Treue der Union Monument | |
Location | High Street, between Third and Fourth Comfort, Texas |
---|---|
Coordinates | 29°58′10″N98°54′49″W / 29.96944°N 98.91361°W |
Area | less than one acre |
Built | 1866 |
Part of | Comfort Historic District (ID79002989 [1] ) |
NRHP reference No. | 78002966 [1] |
TSAL No. | 8200000407 |
Significant dates | |
Added to NRHP | November 29, 1978 |
Designated CP | May 29, 1979 |
Designated TSAL | January 1, 1996 |
The German-American Treue der Union Monument (Loyalty to the Union), is located in the Kendall County community of Comfort in the U.S. state of Texas. It was dedicated on August 10, 1866 to commemorate the German-Texans who died at the 1862 Nueces massacre. Thirty-four were killed, some executed after being taken prisoner, for refusing to sign loyalty oaths to the Confederacy. With the exception of those drowned in the Rio Grande, the remains of the murdered are buried at the site of the monument. This monument was the first authorized to fly the Star-Spangled Banner at half-mast in perpetuity. It was listed on the U.S. National Register of Historic Places in 1978. [1]
In 1862, the Confederate States of America imposed martial law on Central Texas, due to resistance to the Civil War. Jacob Kuechler served as a guide for sixty-one conscientious objectors attempting to flee to Mexico.
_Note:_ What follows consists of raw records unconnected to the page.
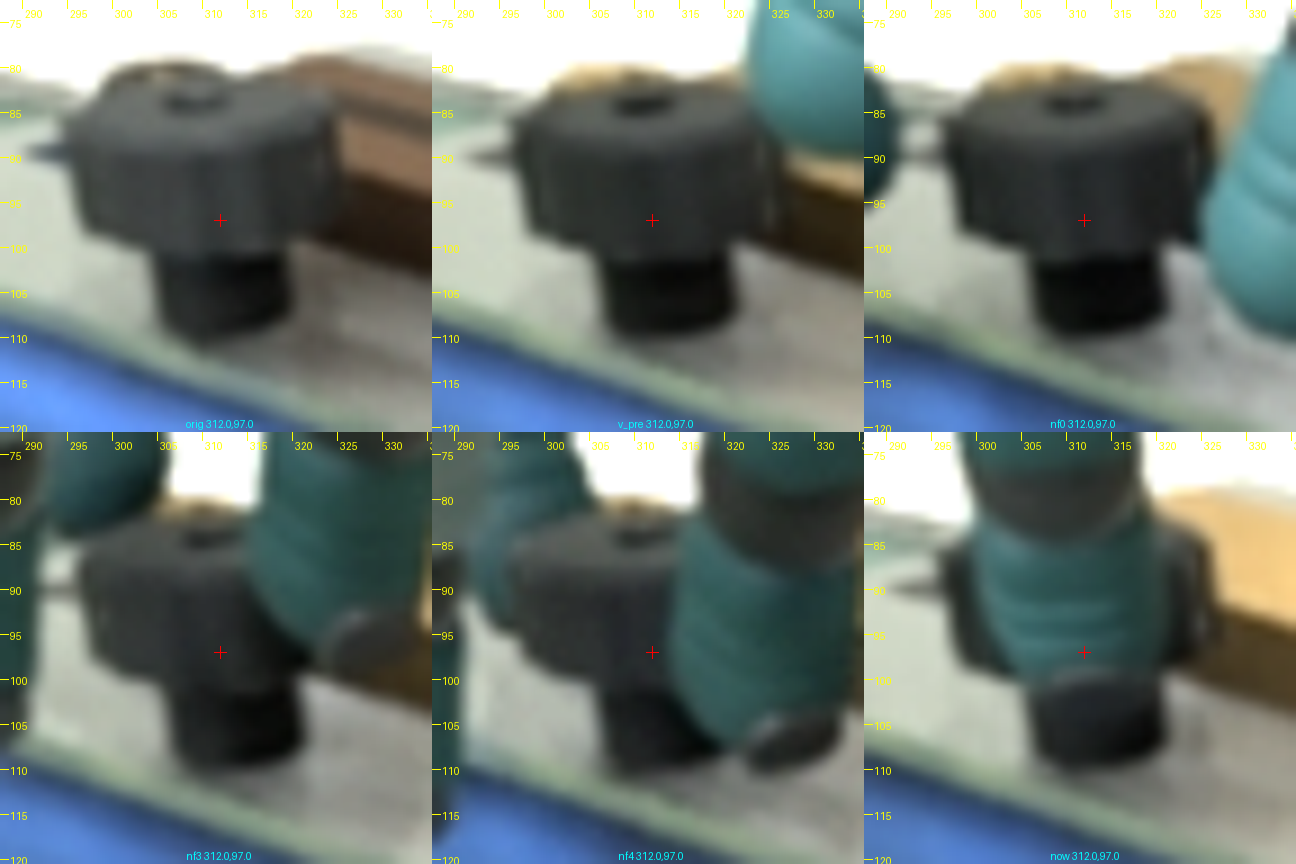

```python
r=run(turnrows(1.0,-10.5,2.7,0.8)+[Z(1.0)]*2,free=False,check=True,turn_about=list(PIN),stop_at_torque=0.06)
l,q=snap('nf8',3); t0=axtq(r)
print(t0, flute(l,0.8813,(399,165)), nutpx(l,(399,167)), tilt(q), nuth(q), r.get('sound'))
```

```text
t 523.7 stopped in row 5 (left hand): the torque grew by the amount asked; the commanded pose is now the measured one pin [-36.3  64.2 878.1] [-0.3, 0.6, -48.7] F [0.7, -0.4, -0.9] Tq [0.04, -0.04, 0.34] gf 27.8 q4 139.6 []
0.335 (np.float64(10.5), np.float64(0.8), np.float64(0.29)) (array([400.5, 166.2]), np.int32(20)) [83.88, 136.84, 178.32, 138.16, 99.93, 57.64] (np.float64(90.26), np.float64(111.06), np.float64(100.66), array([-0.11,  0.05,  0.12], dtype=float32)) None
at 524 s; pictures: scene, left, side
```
Scottish born Confederate irregular James Duff [2] and his Duff's Partisan Rangers pursued and overtook them at the Nueces River.
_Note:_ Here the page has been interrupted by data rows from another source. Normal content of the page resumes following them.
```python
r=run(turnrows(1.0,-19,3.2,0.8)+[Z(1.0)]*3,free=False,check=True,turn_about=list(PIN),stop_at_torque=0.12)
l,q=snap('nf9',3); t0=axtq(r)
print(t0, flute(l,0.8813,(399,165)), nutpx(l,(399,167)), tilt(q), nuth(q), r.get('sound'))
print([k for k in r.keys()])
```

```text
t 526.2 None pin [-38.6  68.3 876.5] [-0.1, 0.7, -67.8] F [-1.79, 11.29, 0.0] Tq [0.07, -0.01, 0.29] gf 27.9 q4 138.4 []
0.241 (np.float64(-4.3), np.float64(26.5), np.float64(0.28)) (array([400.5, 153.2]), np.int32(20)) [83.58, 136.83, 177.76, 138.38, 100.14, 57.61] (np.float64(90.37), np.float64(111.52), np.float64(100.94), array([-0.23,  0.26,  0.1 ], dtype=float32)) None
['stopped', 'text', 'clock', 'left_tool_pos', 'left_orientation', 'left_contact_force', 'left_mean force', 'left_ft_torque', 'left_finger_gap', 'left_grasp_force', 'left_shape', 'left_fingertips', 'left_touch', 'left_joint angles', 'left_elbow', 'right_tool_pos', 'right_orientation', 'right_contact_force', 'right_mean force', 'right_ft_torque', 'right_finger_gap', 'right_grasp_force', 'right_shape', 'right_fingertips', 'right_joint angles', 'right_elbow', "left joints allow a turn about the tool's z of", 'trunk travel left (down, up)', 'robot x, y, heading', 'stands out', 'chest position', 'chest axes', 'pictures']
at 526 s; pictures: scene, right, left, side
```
Thirty-four were killed, some executed after being taken prisoner. Jacob Kuechler survived the Nueces massacre. The cruelty shocked the people of Gillespie County and surrounding areas. Two thousand took to the hills to escape Duff's reign of terror. [3]
On August 19, 1865, Eduard Degener, Eduard Steves, and William Heuermann paid $20 for a lot in Comfort, for the purpose of building a monument. The bodies of those who drowned in the massacre were never recovered. The bodies of the remaining massacre victims were recovered for burial by local residents in a mass grave on the lot purchased by Degener, Steves and Heuermann. On August 20, 1865, at Comfort, Texas, three hundred people attended the funeral for the remains of the victims of the massacre. The funeral cortege was accompanied by Federal troops who fired a salute over the mass grave. Edward Degener, father of victims Hugo and Hilmar, delivered the eulogy. [4]
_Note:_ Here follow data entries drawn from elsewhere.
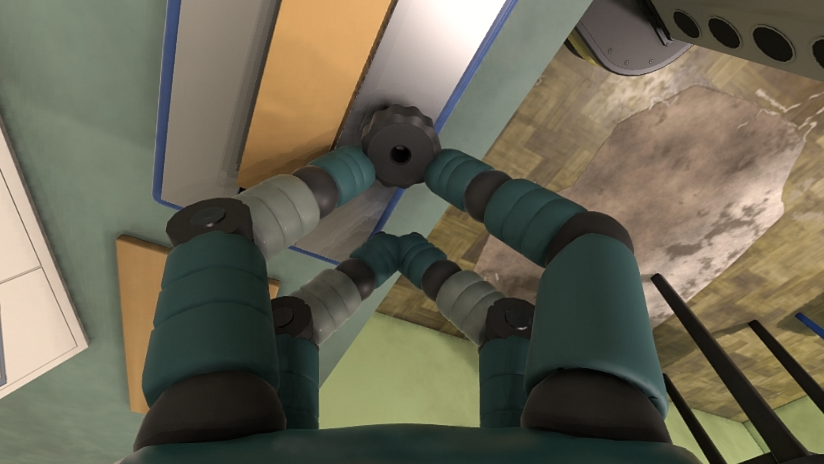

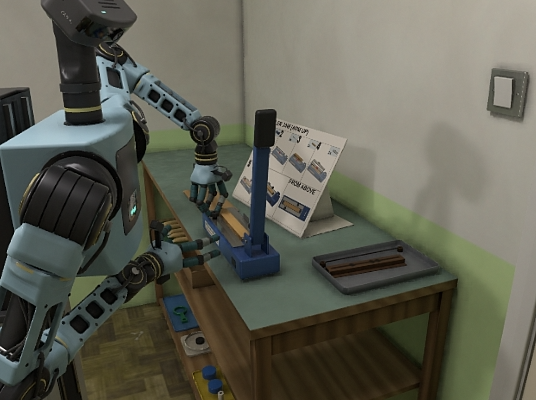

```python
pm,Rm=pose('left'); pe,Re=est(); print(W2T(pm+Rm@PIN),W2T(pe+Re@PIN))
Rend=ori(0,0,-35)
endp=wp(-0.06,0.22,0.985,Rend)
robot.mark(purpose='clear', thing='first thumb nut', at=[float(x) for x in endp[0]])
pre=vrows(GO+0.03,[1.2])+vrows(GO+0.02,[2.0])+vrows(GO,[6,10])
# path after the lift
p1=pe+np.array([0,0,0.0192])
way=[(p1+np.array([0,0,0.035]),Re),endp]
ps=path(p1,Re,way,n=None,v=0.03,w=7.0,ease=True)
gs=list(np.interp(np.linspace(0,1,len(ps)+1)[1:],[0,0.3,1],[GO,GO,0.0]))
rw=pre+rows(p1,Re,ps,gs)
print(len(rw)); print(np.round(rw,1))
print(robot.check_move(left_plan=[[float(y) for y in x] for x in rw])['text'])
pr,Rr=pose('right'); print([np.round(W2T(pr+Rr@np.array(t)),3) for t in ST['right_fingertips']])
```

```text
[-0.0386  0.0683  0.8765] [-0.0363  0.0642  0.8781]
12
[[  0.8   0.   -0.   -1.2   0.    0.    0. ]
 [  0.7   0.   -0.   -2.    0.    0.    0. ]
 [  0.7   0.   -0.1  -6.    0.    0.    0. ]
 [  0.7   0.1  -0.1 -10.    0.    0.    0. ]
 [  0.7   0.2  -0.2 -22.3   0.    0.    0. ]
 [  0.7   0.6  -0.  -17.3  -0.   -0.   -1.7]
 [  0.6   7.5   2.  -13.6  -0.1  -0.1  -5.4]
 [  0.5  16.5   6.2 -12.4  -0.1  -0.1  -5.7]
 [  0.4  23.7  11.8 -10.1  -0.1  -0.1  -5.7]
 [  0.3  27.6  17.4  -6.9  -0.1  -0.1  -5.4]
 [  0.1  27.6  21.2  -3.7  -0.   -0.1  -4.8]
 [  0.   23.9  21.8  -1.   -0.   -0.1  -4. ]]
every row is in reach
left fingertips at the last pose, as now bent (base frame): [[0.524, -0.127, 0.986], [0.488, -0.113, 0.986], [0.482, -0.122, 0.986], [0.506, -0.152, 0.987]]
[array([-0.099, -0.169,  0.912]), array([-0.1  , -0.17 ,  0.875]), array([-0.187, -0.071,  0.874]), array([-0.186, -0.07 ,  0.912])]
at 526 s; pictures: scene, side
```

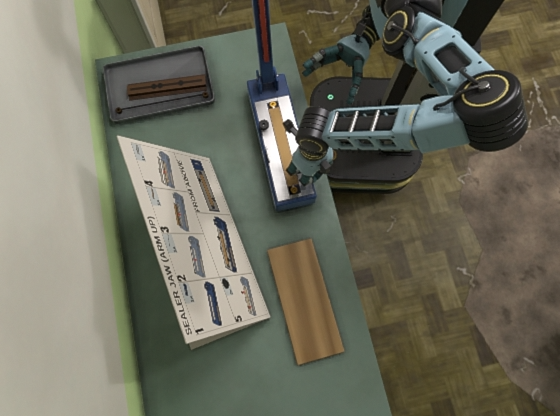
With donations from local residents and families of the victims, the Treue der Union Monument was dedicated on August 10, 1866 in Kendall County. The obelisk stands twenty feet high and was constructed of native limestone by local stonemasons and several carvers. [5] The main obelisk weighs 35,700 pounds (16,200 kg), with the top containing the original four name tablets. The United States 1865 flag has thirty-six stars, representing the number of states at the time of the monument dedication. On the lawn at the base are four name tablets in German. Inside the second course of the monument is a time capsule. [4] [6] [7] [8]
In 1994, the Comfort Heritage Foundation oversaw a restoration conducted by Boerne stonemason Karl H. Kuhn. [9]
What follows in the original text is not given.